Но Флоренция не может сохраниться лишь в зрительной памяти: воспоминания об архитектурных ансамблях, памятниках и галереях неизбежно переплетаются с историческими реминисценциями и обобщениями, и постепенно в сознании картина города ассоциируется с представлением о его историческом прошлом.
Давно уже стала общим местом характеристика Ренессанса как утра нового времени. Подобная характеристика — простое продолжение оценки средних веков как тысячелетней ночи и столь же условна, как эта оценка. Но сейчас — вскоре будет сказано почему именно сейчас — можно придать новый смысл «утренней» концепции Возрождения.
Когда в игру входит не абстрактное понятие утра как прекращения ночи, а живая и конкретная картина флорентийского утра во всем многообразии, изменчивости и мягкости его красок, «утренние» образы противостоят не только «ночным», но и «полдневной» монохроматической схеме света и теней. С подобной схемой ассоциируется мысль о сухом, точном и однозначном рационализме XVIII в. и, в частности, о нарисованной в этот период и претендовавшей на отнюдь не конституционное единовластие одноцветной картине мира — вернее, его чертеже. Создание такого чертежа было величайшим поступательным шагом науки — после него развитие представлений о природе могло конкретизировать, уточнять и обобщать старые знания, но уже не могло от них отвернуться. Галилей создал исходные понятия классической картины мира. Они приобретают сравнительно отчетливый вид в исторической ретроспекции; мы видим, а отчасти угадываем, в «Диалоге о двух системах мира» и в «Беседах и математических доказательствах» строгие определения ньютоновых «Математических начал натуральной философии», подобно тому, как в неопределенных полутенях и нюансах флорентийского утра мы угадывали знакомые нам контуры флорентийского дня. Но постичь Галилея в его исторической неповторимости и, что так важно сейчас, увидеть истоки тенденций, идущих дальше Ньютона, в неклассическую науку, — для этого нужно понять и почувствовать «утреннюю» стихию в творчестве великого флорентийца, стихию нюансов, переходов, полутеней, проблем, поисков, противоречий. При подобном освещении творчество Галилея противостоит не только «ночи» средневековья, но и «полуденной» классической науке, периоду, когда классическая концепция мира находилась в зените.

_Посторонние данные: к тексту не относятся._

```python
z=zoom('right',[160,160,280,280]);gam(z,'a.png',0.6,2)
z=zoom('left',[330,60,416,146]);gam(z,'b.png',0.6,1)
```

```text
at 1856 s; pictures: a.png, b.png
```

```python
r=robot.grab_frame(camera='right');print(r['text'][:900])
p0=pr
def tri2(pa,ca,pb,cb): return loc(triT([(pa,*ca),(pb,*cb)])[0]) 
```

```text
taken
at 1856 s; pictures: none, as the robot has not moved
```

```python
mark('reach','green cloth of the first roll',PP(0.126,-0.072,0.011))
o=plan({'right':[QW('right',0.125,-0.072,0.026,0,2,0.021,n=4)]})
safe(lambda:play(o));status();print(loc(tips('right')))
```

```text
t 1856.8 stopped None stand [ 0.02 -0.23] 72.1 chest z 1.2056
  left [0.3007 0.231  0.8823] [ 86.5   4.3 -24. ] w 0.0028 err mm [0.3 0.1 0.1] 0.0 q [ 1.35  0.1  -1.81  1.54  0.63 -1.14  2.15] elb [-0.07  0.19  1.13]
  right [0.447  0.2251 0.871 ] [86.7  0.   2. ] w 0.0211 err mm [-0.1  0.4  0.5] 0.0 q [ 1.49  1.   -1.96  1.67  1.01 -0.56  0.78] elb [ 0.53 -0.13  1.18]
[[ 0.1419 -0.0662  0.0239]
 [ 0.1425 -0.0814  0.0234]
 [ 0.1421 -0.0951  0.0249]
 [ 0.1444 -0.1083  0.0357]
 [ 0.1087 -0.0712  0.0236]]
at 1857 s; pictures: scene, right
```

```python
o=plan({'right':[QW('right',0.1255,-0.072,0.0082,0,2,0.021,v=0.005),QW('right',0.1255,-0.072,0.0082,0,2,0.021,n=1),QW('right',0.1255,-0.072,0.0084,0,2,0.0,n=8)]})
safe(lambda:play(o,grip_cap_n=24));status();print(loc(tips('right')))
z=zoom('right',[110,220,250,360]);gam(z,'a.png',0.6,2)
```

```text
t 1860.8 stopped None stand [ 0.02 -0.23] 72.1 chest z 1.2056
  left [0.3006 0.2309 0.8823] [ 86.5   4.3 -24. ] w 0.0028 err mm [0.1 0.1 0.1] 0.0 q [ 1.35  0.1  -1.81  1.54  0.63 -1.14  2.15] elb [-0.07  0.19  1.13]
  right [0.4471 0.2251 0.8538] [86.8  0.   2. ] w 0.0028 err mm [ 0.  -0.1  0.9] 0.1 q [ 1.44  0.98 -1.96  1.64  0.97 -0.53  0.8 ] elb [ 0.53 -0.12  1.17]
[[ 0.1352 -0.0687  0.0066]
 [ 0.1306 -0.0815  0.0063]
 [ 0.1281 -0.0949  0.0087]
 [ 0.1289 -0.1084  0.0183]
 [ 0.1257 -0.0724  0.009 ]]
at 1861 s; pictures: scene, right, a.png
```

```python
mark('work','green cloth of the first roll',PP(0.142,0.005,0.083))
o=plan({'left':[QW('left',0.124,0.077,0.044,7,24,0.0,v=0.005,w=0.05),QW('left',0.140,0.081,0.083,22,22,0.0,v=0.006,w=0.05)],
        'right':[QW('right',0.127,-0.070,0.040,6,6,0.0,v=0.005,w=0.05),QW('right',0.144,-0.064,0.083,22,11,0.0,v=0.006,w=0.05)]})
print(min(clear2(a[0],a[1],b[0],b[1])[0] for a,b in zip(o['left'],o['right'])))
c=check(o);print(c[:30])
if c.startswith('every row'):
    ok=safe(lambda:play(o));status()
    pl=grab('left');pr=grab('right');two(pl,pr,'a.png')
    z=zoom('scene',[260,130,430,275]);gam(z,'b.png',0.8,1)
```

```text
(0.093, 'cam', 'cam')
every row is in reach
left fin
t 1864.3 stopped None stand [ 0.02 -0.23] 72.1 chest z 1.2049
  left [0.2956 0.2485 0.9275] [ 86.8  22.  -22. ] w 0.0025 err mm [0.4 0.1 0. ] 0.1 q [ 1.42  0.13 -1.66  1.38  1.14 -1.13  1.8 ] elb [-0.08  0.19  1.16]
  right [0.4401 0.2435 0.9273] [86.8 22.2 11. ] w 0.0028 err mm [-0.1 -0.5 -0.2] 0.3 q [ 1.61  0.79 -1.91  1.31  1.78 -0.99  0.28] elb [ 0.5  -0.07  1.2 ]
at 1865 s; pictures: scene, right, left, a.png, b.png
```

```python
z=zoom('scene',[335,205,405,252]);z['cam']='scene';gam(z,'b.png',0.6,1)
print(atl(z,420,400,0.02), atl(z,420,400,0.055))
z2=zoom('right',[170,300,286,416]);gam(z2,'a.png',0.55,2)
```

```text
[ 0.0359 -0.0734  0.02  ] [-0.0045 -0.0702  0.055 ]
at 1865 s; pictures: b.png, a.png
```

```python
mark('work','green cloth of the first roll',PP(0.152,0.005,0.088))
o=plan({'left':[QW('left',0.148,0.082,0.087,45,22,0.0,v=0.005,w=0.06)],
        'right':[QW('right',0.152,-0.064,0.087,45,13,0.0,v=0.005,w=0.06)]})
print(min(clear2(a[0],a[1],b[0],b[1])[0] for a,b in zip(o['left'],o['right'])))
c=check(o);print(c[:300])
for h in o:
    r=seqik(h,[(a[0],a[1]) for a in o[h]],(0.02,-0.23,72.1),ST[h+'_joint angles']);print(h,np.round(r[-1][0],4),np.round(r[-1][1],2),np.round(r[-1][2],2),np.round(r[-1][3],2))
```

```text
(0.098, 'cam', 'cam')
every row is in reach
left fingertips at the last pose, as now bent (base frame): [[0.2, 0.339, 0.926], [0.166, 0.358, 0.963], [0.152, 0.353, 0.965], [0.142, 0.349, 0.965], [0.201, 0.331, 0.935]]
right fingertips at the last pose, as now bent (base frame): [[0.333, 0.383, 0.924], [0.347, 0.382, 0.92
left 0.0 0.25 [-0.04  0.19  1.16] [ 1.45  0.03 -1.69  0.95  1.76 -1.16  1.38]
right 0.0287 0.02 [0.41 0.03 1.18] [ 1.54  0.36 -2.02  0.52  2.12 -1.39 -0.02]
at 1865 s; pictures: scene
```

В этой книге начало современной науки рассматривается в свете ее современного состояния. В таком свете становятся более яркими некоторые стороны мировоззрения, стиля и жизни Галилея. Мы приходим к неожиданному выводу. Черты гения, которые сверкают под прожектором современных оценок, черты, которые выделила и подчеркнула историческая ретроспекция, это черты, в наибольшей степени запечатлевшие отблеск Возрождения. Когда Галилея рассматривают через Эйнштейна, становится более явным то, что связывает его с Данте.
У Данте есть строки, в которых мысль становится настолько живой и богатой оттенками, что ее может выразить только художественный образ, и где образ оказывается таким глубоким и обобщающим, что его нельзя постичь без логической и исторической расшифровки. В начале девятой песни «Чистилища» Данте описывает тот час, «когда ласточка встречает зарю грустной песней, быть может вспоминая былую печаль...».
В этот час сознание еще не освободилось от скорби вчерашнего дня, в нем еще живы вчерашние трудности познающего духа, но освобождение от них уже началось, и разум интуитивно охватывает длинную цепь предстоящих ему задач и решений.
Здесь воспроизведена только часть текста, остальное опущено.